Algorithms

Combination Sum

MediumLast updated: 02/05/2026, 16:00:00 PST
01

Problem Statement

Given an array of distinct positive integers candidates and a positive integer target, return all unique combinations of numbers from candidates where the chosen numbers sum to target. The same number may be chosen from candidates an unlimited number of times. Two combinations are unique if the frequency of at least one chosen number is different.

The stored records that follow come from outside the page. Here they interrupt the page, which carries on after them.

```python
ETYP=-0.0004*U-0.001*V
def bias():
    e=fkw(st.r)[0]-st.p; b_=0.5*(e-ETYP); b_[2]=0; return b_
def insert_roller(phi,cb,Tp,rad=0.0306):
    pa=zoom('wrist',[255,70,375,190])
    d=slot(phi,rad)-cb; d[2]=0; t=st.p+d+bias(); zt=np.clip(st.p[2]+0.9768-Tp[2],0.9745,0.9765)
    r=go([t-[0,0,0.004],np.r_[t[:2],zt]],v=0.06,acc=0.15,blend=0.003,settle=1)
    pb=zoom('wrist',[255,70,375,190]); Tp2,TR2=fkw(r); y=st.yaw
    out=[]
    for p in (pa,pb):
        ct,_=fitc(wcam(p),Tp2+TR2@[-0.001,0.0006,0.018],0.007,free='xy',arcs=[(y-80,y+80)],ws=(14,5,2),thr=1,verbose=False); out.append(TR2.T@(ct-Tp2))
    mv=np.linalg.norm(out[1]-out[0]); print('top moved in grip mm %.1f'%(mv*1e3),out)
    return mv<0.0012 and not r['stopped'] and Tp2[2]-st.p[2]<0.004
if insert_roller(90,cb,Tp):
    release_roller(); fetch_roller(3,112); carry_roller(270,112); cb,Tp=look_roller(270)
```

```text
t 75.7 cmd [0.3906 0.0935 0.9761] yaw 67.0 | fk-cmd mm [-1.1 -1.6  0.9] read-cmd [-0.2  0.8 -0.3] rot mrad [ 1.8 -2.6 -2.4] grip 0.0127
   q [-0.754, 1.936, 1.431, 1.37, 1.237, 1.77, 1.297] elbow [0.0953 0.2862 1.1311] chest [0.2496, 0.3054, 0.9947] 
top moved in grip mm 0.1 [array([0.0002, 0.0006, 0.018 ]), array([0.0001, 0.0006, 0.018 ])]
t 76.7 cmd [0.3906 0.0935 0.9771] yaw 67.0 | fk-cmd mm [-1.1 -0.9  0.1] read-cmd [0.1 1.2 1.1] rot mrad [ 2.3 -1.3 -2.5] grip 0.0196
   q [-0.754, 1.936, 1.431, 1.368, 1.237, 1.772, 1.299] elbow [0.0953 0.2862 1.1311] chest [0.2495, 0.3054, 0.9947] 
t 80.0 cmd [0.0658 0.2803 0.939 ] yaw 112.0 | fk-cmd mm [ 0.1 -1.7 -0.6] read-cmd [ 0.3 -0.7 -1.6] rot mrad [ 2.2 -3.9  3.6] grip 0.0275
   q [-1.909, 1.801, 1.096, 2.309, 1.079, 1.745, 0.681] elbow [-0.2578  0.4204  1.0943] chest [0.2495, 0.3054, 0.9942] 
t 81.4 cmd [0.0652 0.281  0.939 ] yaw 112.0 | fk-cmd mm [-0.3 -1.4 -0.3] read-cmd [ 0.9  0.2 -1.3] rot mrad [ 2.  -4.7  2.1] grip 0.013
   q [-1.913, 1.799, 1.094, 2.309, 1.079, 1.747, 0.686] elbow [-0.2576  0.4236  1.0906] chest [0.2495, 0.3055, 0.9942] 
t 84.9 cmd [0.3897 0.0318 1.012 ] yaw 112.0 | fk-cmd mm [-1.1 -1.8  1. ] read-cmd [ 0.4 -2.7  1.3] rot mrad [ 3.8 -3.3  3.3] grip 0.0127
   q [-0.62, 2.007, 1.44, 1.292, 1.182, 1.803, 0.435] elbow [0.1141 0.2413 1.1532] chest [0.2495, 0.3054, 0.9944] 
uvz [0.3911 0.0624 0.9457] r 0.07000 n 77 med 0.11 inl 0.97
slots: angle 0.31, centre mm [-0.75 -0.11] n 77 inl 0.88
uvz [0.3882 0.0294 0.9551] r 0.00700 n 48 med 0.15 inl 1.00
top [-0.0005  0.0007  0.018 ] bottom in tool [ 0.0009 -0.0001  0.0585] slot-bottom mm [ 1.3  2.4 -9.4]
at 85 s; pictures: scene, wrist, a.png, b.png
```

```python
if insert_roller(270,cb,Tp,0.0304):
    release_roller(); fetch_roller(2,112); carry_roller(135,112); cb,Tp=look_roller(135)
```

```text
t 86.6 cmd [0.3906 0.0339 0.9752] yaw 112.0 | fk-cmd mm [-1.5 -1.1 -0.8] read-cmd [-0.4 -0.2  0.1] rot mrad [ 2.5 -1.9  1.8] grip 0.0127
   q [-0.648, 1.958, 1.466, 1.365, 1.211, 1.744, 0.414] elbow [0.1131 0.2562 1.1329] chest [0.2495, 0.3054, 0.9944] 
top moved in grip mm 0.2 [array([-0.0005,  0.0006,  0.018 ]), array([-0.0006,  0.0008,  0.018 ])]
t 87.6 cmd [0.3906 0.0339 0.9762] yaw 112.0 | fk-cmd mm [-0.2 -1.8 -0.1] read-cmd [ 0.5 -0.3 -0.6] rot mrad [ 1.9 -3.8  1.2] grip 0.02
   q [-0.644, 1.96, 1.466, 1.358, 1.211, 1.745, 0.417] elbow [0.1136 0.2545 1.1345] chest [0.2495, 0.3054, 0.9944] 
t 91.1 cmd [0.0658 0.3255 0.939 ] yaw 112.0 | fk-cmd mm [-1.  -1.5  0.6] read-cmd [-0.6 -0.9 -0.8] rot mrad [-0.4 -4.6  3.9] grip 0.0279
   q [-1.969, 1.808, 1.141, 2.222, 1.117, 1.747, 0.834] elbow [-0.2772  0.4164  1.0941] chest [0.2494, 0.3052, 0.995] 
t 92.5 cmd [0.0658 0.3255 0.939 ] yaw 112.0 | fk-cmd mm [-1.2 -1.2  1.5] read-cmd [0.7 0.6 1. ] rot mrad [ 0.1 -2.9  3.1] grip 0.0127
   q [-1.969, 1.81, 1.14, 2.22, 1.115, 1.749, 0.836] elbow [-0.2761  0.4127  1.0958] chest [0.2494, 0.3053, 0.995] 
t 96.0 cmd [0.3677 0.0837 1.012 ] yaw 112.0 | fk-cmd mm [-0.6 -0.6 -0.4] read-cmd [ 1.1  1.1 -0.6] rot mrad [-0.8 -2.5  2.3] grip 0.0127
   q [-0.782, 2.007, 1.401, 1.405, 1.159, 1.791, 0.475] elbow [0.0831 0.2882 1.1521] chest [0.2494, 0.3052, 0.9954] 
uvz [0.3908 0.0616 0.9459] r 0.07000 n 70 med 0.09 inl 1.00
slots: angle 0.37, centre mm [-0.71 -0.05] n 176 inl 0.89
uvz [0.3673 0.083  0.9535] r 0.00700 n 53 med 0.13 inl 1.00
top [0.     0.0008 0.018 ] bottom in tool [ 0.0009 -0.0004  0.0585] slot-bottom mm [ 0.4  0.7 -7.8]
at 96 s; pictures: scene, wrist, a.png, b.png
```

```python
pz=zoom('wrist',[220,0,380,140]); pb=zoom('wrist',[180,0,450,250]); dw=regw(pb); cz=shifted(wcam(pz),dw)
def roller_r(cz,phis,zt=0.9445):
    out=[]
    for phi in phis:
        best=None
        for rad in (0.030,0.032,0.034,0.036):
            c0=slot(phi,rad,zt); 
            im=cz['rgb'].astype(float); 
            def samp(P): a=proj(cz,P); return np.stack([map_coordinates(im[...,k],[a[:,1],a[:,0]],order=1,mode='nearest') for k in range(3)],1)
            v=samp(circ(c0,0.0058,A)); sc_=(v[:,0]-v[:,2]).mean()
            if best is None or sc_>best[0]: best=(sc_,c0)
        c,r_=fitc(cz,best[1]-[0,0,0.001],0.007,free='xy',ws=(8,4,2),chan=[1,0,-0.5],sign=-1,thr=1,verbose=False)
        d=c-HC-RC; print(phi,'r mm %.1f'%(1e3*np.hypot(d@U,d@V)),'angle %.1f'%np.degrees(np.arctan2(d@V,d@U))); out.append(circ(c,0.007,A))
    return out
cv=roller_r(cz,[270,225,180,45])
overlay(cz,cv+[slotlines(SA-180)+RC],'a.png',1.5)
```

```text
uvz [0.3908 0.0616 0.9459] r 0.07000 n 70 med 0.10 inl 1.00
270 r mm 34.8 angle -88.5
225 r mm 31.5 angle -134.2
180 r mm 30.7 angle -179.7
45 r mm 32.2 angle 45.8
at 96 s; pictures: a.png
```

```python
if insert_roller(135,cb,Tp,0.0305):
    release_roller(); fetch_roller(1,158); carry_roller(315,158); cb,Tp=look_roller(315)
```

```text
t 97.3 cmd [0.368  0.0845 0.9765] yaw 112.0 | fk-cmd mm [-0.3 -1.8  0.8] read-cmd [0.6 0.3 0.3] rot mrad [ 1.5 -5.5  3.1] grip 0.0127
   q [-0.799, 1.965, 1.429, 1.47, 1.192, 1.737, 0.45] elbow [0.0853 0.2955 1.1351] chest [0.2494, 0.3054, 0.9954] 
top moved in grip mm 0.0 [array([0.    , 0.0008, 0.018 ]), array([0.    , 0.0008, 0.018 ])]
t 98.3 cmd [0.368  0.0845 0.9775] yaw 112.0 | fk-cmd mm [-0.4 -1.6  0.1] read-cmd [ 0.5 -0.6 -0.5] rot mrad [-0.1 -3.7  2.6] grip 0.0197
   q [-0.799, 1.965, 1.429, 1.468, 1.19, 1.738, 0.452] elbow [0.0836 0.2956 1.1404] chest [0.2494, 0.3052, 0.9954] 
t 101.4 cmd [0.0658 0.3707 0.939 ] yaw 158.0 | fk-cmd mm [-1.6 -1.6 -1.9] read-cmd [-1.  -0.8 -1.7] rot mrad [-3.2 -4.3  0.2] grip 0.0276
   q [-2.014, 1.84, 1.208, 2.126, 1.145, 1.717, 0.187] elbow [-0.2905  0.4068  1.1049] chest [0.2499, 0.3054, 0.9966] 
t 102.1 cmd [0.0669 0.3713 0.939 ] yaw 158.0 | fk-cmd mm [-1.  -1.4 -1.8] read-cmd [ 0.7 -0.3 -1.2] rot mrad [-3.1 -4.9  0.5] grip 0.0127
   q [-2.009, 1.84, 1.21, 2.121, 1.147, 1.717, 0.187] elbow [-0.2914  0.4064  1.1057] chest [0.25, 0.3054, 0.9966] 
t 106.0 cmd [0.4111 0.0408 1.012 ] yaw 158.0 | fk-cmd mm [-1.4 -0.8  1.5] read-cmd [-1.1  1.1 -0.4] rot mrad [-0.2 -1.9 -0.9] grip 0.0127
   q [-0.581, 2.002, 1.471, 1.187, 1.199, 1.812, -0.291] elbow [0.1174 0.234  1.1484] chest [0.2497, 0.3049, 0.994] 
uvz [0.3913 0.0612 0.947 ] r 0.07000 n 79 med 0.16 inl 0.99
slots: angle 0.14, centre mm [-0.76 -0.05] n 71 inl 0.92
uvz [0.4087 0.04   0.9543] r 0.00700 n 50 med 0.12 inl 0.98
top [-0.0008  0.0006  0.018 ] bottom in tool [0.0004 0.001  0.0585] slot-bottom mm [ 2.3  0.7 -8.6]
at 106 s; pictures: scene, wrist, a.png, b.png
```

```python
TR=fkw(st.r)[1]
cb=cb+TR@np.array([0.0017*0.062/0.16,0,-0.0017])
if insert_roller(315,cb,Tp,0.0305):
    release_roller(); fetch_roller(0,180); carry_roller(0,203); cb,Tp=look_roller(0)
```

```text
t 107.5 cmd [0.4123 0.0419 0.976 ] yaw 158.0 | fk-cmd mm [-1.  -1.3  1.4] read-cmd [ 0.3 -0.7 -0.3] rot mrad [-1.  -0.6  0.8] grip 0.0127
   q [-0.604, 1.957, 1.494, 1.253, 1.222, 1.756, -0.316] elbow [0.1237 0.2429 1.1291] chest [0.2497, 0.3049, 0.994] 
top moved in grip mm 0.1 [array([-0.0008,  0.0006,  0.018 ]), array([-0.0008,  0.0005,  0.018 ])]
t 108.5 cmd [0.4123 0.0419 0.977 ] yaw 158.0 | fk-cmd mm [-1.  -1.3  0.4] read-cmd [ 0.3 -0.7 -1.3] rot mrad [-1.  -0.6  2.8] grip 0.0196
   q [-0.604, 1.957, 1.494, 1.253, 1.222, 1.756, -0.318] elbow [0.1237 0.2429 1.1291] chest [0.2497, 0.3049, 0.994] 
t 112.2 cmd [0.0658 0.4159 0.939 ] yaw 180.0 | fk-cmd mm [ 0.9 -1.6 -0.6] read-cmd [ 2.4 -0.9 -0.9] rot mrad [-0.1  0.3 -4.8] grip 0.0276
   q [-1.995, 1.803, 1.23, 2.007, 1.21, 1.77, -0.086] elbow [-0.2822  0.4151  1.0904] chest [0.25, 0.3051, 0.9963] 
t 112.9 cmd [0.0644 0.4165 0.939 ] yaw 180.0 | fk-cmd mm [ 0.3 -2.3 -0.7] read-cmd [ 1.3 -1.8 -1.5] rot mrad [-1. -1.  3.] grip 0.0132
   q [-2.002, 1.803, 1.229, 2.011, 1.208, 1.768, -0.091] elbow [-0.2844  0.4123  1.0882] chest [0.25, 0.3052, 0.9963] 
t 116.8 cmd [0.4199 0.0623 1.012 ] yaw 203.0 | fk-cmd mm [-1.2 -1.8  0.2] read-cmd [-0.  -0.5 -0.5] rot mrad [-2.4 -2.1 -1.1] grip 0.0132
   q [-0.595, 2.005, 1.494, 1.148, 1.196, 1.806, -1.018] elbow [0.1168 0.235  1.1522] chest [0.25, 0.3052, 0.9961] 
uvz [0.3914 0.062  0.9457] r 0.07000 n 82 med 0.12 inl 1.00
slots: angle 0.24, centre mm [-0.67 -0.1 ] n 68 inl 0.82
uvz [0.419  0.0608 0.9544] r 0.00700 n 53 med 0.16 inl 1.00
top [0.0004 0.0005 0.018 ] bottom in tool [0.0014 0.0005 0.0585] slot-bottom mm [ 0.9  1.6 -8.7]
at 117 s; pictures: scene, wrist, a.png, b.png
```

  • We need to list all such combinations (not just the count). Backtracking (DFS) is the natural approach: at each step, choose a candidate and recurse with the remaining target, or skip to the next candidate.
  • To avoid duplicate combinations (e.g. [2,2,3] vs [2,3,2]), we iterate candidates in order and only consider candidates from the current index onward when we "take" a number.
02

Key Observations

  • Backtracking: We maintain a path (current combination) and remaining (target minus sum of path). From index i, we can either (1) take candidates[i] (add to path, reduce remaining, stay at i to allow reuse) or (2) skip candidates[i] (move to i+1). When remaining == 0, we have a valid combination — add a copy of path to the result. When remaining < 0 or we have exhausted candidates, backtrack.
  • Sorting candidates is optional but can help prune (stop when candidates[i] > remaining).
  • For counting combinations only, we could use DP: dp[t] = number of ways to make sum t; dp[t] += dp[t - c] for each c in candidates.
03

Approach

High-level: DFS/backtrack: at each call we have a start index and remaining target. Try adding candidates[i] for i >= start (so we can reuse), recurse with same i and remaining - candidates[i]; when remaining == 0, record the path. Then backtrack (remove from path) and try next index.

Steps:

  1. Optionally sort candidates. Call dfs(candidates, target, 0, path, result).
  2. In dfs(remaining, start): if remaining == 0, add copy of path to result and return. If remaining < 0 or start >= n, return. For i = start..n-1: if candidates[i] > remaining break (if sorted). path.add(candidates[i]), dfs(remaining - candidates[i], i), path.remove.
  3. Return result.
04

Implementation

Java
public List<List<Integer>> combinationSum(int[] candidates, int target) {
    List<List<Integer>> result = new ArrayList<>();
    Arrays.sort(candidates);
    dfs(candidates, target, 0, new ArrayList<>(), result);
    return result;
}

void dfs(int[] c, int t, int start, List<Integer> path, List<List<Integer>> result) {

    if (t == 0) { result.add(new ArrayList<>(path)); return; }
    if (t < 0) {
        return;
    }

    for (int i = start; i < c.length; i++) {
        path.add(c[i]);
        dfs(c, t - c[i], i, path, result);
        path.remove(path.size() - 1);
    }
}
05

Test Cases

Example 1

Input
candidates = [2,3,6,7], target = 7
Expected
[[2,2,3],[7]]
Explanation
2+2+3=7 and 7=7.
06

Complexity Analysis

  • Time: O(2^target) in worst case.
  • Space: O(target) for recursion.
07

Follow-ups

  • Combination Sum II: each candidate used at most once; avoid duplicate combinations.